If you know anything about Moore’s Law then you have probably heard a lot of hubbub about 32nm this and 25nm that when it comes to the limits we’re discovering in processor development and storage space. If you’re less familiar with the terms I’m throwing around, all you need to keep track of is that smaller is better, because it means you can fit more transistors on a smaller space and get a more efficient processor in the end.
From what we currently know, the 20nm barrier is where things start to get a little hairy, as the distance between each node becomes too microscopic for us to process on top of and the boundaries of the physical world start to get in the way of human ambition. Up until now this law has applied to the world of processors the same it does storage, but today all of that could change as a company acquired by Western Digital, HGST, announced they have produced data patterns as small as 10nm using a new technology known as “nanonlithography”, which we here at T3KD are sure is just as simple as it sounds.

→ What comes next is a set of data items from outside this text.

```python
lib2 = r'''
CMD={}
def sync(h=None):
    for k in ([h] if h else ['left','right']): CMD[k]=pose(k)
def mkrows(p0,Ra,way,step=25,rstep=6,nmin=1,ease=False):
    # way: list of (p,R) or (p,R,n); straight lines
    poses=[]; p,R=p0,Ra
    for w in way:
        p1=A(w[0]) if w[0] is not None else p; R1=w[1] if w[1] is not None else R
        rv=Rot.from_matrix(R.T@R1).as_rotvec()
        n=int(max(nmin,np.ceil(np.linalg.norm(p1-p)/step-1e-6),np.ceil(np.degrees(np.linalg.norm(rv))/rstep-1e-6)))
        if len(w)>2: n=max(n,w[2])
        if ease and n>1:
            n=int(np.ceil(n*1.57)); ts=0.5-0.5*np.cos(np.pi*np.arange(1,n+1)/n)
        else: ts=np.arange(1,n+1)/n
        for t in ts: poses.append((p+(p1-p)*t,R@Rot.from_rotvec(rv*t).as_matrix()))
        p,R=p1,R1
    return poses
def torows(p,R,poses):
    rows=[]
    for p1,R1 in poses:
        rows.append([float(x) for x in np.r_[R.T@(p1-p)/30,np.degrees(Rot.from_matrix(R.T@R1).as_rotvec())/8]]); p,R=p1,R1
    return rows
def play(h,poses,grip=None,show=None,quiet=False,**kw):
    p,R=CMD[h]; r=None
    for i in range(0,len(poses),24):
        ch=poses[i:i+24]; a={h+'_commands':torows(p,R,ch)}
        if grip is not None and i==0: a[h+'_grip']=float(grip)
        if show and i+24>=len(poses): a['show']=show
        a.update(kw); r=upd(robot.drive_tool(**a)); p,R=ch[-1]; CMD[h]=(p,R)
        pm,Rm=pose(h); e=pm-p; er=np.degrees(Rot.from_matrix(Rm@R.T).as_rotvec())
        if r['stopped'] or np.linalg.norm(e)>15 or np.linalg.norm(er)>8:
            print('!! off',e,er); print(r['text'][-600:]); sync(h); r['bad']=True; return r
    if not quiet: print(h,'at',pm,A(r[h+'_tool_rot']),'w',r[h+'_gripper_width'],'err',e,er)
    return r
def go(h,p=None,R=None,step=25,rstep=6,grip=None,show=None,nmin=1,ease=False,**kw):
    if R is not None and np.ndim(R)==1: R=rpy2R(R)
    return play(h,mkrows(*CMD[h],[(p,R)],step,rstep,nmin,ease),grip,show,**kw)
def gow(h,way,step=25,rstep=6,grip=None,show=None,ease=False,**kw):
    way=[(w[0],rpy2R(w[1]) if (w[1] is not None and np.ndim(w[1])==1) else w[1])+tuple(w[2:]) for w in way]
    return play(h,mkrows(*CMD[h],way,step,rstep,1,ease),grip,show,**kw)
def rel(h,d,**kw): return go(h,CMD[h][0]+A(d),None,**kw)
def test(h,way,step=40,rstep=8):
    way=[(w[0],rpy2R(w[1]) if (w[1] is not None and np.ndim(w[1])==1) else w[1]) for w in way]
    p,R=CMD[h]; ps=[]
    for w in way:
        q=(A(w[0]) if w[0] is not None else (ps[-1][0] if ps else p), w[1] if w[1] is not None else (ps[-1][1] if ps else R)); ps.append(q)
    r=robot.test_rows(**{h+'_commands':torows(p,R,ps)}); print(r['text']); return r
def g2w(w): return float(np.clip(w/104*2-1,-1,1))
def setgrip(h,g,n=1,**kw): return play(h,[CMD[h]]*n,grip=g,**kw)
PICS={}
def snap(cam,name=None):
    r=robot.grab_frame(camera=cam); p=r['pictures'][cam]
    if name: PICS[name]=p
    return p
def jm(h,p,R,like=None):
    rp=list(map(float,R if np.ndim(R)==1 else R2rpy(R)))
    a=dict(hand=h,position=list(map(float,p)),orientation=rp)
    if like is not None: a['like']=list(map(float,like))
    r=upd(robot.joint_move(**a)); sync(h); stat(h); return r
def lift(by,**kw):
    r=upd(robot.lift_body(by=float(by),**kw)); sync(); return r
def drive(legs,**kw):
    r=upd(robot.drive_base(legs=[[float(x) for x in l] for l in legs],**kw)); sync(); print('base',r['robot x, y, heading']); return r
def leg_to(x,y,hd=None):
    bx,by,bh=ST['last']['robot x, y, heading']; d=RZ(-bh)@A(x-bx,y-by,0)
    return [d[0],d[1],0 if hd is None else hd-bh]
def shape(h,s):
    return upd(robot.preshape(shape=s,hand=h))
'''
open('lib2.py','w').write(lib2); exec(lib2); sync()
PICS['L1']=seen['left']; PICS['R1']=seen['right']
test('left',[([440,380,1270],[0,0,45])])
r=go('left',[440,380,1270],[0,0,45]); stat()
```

The process, which was developed alongside silicon startup Molecular Imprints, Inc. doesn’t use the current methods of disk printing, as that is still limited by the size of how small they can get light wavelengths. It was moving beyond this older method that allowed them to achieve the 10nm threshold, and they are excited that their new process could take them even further down the microscopic rabbit hole. With enough backing and proper implementation, HGST says they plan to have these drives in full-scale commercial production by the end of the decade and see no reason why their method wouldn’t become the standard for all storage space manufacturers by the year 2035.
Whatever engineer magic it took to get over this hurdle, the news means they have essentially doubled the amount of data that can fit in a single space, potentially creating a whole new frontier of terabyte iPhones and portable petabyte hard drives…
A guy can dream, can’t he?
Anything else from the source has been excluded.